Mi muerte

Pienso en mi muerte constantemente, casi todo el tiempo. Pienso en cuándo será, cómo será, cómo me sentiré con el transcurso de mi vida hasta ese momento; qué cosas atesoraré, a qué personas recordaré antes de dar mi último respiro. ¿Me sentiré satisfecho con la vida que llevé?
Me haré la pregunta de si fui feliz, y me intriga conocer la respuesta. ¿Qué arrepentimientos se agolparán en mi cabeza mientras esté postrado en una cama esperando el final? ¿Tendré acaso la oportunidad de reflexionar sobre todas estas cosas y mirar atrás con nostalgia? ¿O sucederá todo súbitamente, en medio de una rutina que hace sentir que todos los días son iguales, excepto porque ese día tendrá una pequeña variación en mis planes?

Si todo volviera a empezar, como en el Eterno Retorno de Nietzsche, ¿me sentiría emocionado por volver a experimentar mi vida otra vez?
¿Qué estoy haciendo con mi presente que me permita llegar a un estado de satisfacción conmigo mismo al momento de despedirme?

Pienso en mi muerte constantemente, y no me malinterpreten: contrario a lo que pueda parecer, creo que es algo muy bueno. El saberme mortal me permite ser consciente de que quiero vivir con intensidad, amar con intensidad, experimentar todo el repertorio de emociones que subyacen dentro del ser humano, conocer personas, repartir abrazos, dar y recibir amor, ver el cielo azul todos los días, perderme en canciones y poemas de gente que escarba en lo profundo de su ser solo para dejar salir el torrente de emociones que se encajan cual espinas en sus gargantas y en sus corazones.
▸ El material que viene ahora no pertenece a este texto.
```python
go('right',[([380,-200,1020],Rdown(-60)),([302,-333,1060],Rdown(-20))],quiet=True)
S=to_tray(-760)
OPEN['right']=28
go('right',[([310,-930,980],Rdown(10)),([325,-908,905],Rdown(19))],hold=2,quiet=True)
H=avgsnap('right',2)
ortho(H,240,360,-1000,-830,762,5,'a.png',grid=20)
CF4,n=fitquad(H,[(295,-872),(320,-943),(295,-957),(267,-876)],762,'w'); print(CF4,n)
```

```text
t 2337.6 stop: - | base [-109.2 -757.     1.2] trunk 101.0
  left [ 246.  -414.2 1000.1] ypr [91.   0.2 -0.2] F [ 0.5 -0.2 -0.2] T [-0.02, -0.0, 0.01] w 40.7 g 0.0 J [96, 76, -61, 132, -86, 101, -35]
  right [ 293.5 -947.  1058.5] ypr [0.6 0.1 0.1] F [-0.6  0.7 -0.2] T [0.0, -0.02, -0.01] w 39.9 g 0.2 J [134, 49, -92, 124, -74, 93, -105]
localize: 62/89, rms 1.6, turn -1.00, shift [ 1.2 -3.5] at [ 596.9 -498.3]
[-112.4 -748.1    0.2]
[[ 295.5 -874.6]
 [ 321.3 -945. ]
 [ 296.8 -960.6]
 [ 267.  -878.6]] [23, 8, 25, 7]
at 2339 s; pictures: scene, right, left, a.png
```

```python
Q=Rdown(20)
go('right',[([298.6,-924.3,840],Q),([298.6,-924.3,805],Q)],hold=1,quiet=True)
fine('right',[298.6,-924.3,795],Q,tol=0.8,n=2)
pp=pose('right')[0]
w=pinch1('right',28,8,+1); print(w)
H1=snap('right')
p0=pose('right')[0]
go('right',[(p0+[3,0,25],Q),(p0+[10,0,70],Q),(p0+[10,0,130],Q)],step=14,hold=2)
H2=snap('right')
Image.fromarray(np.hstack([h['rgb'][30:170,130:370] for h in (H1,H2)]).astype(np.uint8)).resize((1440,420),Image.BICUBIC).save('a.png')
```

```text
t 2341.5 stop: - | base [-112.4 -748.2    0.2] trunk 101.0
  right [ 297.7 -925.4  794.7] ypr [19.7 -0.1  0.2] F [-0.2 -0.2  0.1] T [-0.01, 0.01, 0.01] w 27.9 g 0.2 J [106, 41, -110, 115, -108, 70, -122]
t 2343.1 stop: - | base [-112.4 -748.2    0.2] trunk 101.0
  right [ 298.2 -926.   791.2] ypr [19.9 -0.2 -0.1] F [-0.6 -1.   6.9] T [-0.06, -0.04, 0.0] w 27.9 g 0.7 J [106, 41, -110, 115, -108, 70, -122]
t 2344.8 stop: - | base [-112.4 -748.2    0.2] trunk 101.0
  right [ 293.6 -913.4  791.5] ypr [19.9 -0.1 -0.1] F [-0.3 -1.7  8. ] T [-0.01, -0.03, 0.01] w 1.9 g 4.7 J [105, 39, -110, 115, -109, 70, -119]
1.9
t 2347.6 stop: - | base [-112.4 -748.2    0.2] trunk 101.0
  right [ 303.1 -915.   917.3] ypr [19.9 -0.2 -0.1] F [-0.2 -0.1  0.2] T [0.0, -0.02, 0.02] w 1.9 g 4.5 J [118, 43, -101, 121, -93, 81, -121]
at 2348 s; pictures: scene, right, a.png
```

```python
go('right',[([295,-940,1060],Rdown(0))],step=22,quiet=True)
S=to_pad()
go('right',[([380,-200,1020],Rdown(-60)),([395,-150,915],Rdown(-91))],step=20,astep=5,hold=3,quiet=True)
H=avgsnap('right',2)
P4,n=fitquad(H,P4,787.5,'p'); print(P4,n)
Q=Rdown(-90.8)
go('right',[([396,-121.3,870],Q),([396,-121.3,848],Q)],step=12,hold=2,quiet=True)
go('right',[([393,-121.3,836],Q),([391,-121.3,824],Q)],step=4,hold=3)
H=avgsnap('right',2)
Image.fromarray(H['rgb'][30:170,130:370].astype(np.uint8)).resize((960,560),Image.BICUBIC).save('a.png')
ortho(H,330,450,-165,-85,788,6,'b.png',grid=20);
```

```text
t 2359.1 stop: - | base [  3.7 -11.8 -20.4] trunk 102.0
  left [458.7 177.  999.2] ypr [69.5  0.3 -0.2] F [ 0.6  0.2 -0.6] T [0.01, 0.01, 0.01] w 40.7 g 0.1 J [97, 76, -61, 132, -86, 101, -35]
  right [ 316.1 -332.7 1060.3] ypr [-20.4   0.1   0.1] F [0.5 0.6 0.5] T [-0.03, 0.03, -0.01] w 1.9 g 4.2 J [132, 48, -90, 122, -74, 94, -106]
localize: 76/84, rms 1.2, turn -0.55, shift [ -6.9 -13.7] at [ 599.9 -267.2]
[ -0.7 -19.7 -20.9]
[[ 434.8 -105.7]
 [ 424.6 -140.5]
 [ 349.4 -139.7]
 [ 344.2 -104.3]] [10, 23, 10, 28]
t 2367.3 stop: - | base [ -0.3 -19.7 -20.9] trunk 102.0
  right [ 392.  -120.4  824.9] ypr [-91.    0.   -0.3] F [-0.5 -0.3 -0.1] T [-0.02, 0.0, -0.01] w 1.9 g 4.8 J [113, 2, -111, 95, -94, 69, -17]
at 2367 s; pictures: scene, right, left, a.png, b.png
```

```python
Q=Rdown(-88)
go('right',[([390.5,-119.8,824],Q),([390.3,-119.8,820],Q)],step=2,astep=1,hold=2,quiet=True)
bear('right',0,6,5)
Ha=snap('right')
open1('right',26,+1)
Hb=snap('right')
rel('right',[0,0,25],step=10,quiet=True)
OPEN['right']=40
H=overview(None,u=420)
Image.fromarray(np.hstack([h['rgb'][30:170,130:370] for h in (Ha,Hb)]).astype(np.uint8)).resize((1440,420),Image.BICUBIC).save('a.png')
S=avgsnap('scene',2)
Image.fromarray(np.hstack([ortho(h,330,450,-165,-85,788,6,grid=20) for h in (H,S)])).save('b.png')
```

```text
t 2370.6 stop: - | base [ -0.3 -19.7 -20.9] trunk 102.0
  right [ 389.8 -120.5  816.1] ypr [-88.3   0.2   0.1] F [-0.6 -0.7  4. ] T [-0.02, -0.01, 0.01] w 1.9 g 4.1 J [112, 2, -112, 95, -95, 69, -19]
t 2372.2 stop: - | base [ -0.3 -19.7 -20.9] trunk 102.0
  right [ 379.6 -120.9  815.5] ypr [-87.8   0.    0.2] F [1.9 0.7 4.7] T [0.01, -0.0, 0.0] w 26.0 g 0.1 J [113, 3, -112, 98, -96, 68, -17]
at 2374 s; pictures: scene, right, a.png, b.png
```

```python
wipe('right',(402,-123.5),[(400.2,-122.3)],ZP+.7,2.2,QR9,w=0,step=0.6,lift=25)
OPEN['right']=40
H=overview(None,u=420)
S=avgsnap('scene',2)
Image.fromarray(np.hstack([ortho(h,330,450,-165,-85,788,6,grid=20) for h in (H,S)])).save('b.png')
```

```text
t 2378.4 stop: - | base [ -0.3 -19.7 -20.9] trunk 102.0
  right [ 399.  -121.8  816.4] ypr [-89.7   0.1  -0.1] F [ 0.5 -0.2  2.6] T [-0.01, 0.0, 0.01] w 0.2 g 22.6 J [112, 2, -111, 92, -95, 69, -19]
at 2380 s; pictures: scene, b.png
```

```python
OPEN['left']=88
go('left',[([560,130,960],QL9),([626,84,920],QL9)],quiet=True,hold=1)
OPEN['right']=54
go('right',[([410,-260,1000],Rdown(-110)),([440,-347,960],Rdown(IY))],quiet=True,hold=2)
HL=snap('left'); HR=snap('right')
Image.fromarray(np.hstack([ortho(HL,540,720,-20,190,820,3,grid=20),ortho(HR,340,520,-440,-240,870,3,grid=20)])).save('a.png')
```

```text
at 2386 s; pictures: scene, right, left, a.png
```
El pensar en mi muerte me permite pensar en mi vida y tratar de navegar en las aguas de la incertidumbre a bordo de una balsa con nada más que una vela y un timón, que trato de sostener y dirigir a donde sea que el viento me lleve.

Pienso en mi muerte constantemente, y eso me hace amar más la vida cada día que pasa.